There is a circularity problem in Gibbard's analysis of analysis of moral emotions if something like Robert Solomon's analysis is correct. See D'Arms, Justin and Jacobson, Daniel, ‘Expressivism, Morality, and the Emotions’, Ethics, 104, no. 4 (07 1994) and Wise Choices, Apt Feelings 149.

15 Harman, Gilbert, ‘Moral Relativism Defended’, Philosophical Review 84 (1975), and The Nature of Morality (New York: Oxford University Press, 1977), Part I; Sturgeon, Nicholas, ‘Moral Explanations’, in Copp and Zimmerman, (eds), Morality, Reason and Truth (and reprinted in Sayre-McCord, Essays on Moral Realism). One should note also Thomas Nagel's contention that the requirement set by philosophers like Harman and Mackie is an unreasonable one. See ‘The Limits of Objectivity’ in Sterling McMurrin, (ed.), The Tanner Lectures (Cambridge University Press, 1980), p. 114n. Of interest also is McDowell's gambit, which offers a carefully qualified analogy between ethical and secondary qualities. See ‘Values and Secondary Qualities’, in Honderich, Ted, (ed.), Morality and Objectivity (London: Routledge and Kegan Paul, 1985).

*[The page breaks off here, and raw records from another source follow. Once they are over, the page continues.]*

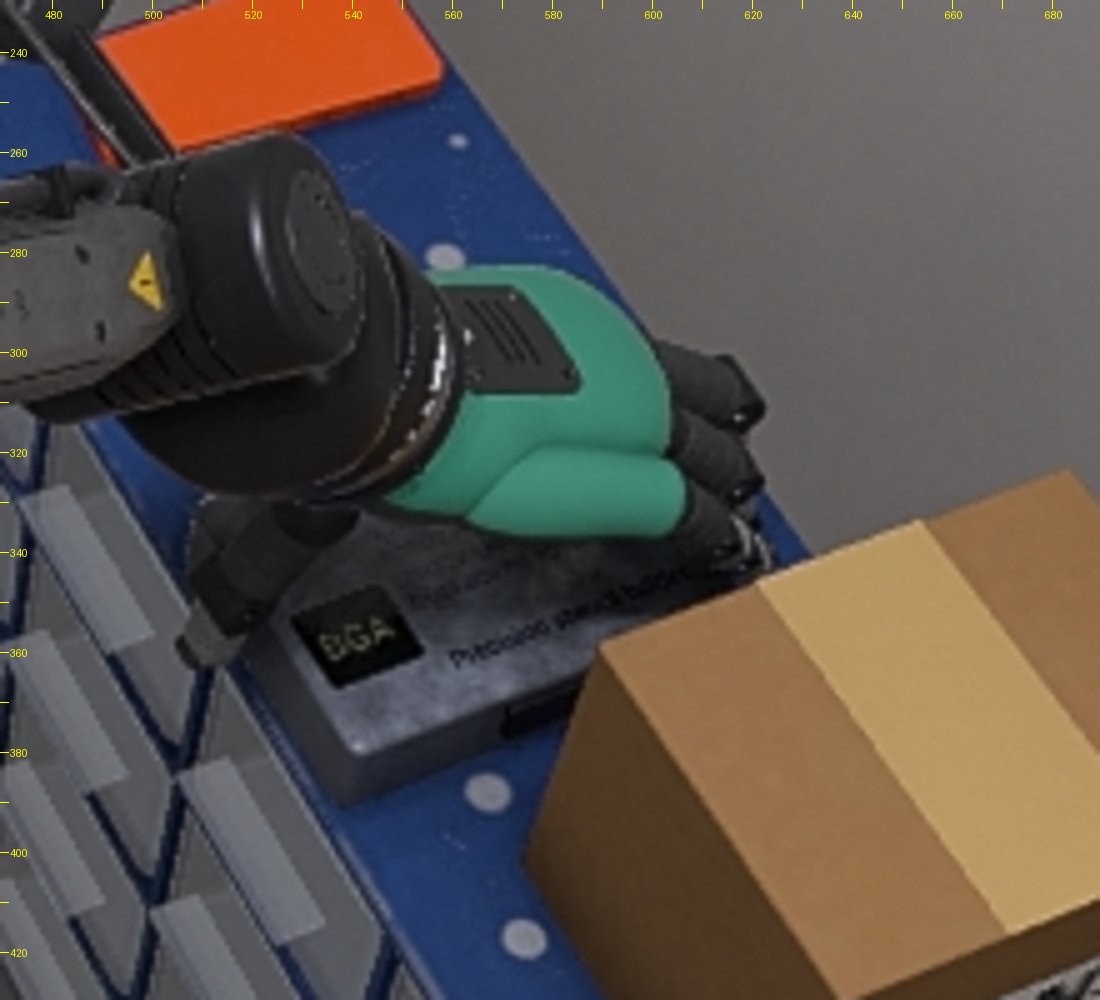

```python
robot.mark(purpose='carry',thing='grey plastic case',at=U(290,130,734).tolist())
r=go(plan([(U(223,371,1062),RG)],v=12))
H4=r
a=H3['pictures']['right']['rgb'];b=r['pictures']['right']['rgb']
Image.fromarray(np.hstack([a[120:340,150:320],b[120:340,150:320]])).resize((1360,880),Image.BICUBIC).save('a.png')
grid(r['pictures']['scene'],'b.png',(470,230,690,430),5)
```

16 Rosen, Michael, ‘Must We Return to Moral Realism?’, Inquiry, 34, 1991, p. 194.

17 Much depends, it should be clear, on what one holds to constitute ‘moral realism’. Moral anti-realists want it to hinge on ‘moral facts’, whatever these might be; if this is the issue, then Gibbard's argument has considerable strength in relation to morality, although nothing like it has much strength with regard to axiology.

18 The author wishes to thank Jonathan Bennett, Diana Meyers, and Kwong-loi Shun for helpful comments on a first draft of this essay.